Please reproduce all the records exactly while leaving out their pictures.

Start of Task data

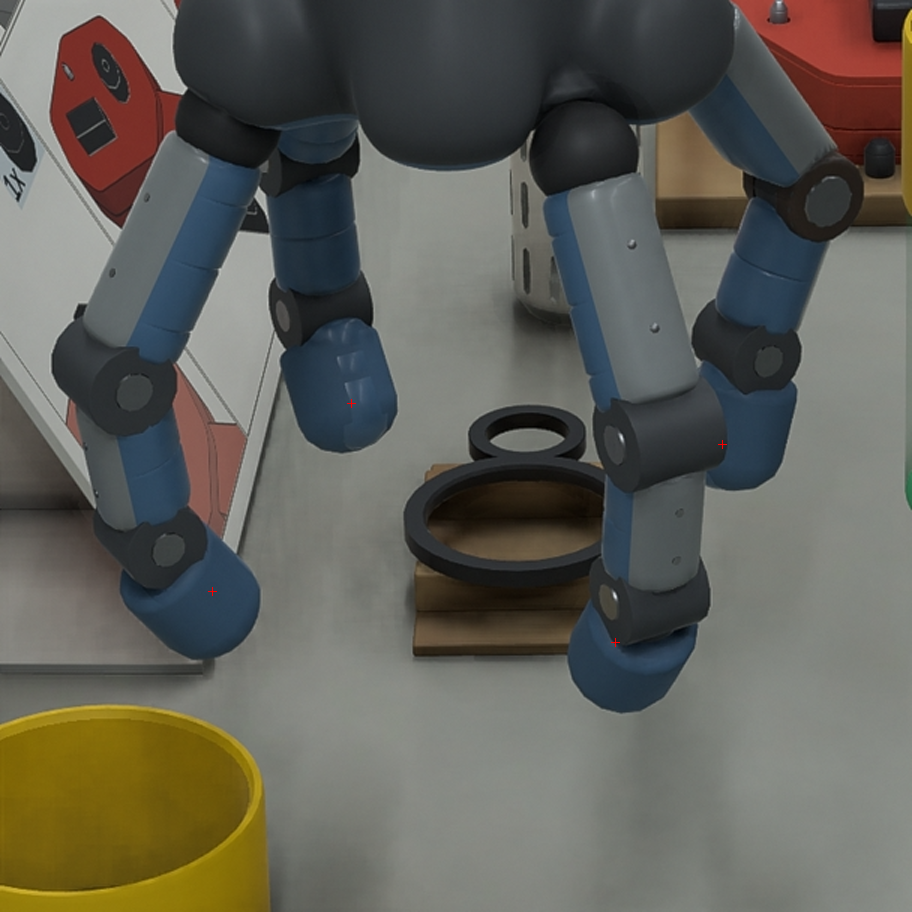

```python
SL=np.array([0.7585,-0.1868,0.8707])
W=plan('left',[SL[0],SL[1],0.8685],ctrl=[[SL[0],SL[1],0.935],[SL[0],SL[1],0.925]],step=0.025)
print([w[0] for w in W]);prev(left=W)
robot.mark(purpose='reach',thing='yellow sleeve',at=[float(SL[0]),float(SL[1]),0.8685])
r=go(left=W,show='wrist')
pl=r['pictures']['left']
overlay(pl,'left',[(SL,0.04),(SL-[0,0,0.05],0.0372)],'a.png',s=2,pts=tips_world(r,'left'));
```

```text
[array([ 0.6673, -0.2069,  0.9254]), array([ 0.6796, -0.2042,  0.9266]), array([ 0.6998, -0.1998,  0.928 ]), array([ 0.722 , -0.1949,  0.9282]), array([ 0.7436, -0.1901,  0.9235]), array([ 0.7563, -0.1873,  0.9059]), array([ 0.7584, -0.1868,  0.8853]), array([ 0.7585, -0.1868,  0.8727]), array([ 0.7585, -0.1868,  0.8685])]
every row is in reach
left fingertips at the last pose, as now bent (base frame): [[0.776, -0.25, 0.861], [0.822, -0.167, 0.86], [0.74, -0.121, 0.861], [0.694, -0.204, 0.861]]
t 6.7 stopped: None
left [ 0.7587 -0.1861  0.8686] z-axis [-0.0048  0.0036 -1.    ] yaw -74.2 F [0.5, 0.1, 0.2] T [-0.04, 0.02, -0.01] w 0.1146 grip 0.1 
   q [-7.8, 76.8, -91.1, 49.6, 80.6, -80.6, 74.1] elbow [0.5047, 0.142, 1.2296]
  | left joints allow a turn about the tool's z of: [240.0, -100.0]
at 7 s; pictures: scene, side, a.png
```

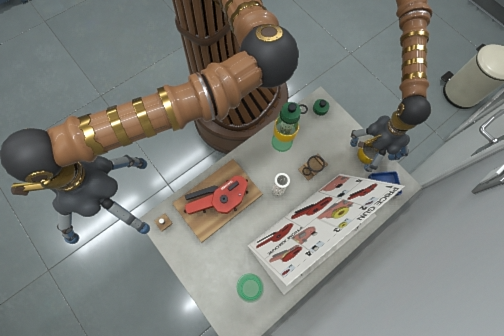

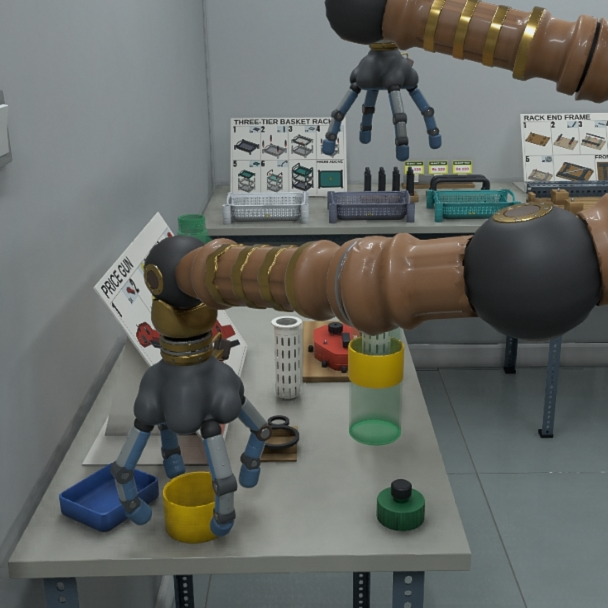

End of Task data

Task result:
```python
SL=np.array([0.7585,-0.1868,0.8707])
W=plan('left',[SL[0],SL[1],0.8685],ctrl=[[SL[0],SL[1],0.935],[SL[0],SL[1],0.925]],step=0.025)
print([w[0] for w in W]);prev(left=W)
robot.mark(purpose='reach',thing='yellow sleeve',at=[float(SL[0]),float(SL[1]),0.8685])
r=go(left=W,show='wrist')
pl=r['pictures']['left']
overlay(pl,'left',[(SL,0.04),(SL-[0,0,0.05],0.0372)],'a.png',s=2,pts=tips_world(r,'left'));
```

```text
[array([ 0.6673, -0.2069,  0.9254]), array([ 0.6796, -0.2042,  0.9266]), array([ 0.6998, -0.1998,  0.928 ]), array([ 0.722 , -0.1949,  0.9282]), array([ 0.7436, -0.1901,  0.9235]), array([ 0.7563, -0.1873,  0.9059]), array([ 0.7584, -0.1868,  0.8853]), array([ 0.7585, -0.1868,  0.8727]), array([ 0.7585, -0.1868,  0.8685])]
every row is in reach
left fingertips at the last pose, as now bent (base frame): [[0.776, -0.25, 0.861], [0.822, -0.167, 0.86], [0.74, -0.121, 0.861], [0.694, -0.204, 0.861]]
t 6.7 stopped: None
left [ 0.7587 -0.1861  0.8686] z-axis [-0.0048  0.0036 -1.    ] yaw -74.2 F [0.5, 0.1, 0.2] T [-0.04, 0.02, -0.01] w 0.1146 grip 0.1 
   q [-7.8, 76.8, -91.1, 49.6, 80.6, -80.6, 74.1] elbow [0.5047, 0.142, 1.2296]
  | left joints allow a turn about the tool's z of: [240.0, -100.0]
at 7 s; pictures: scene, side, a.png
```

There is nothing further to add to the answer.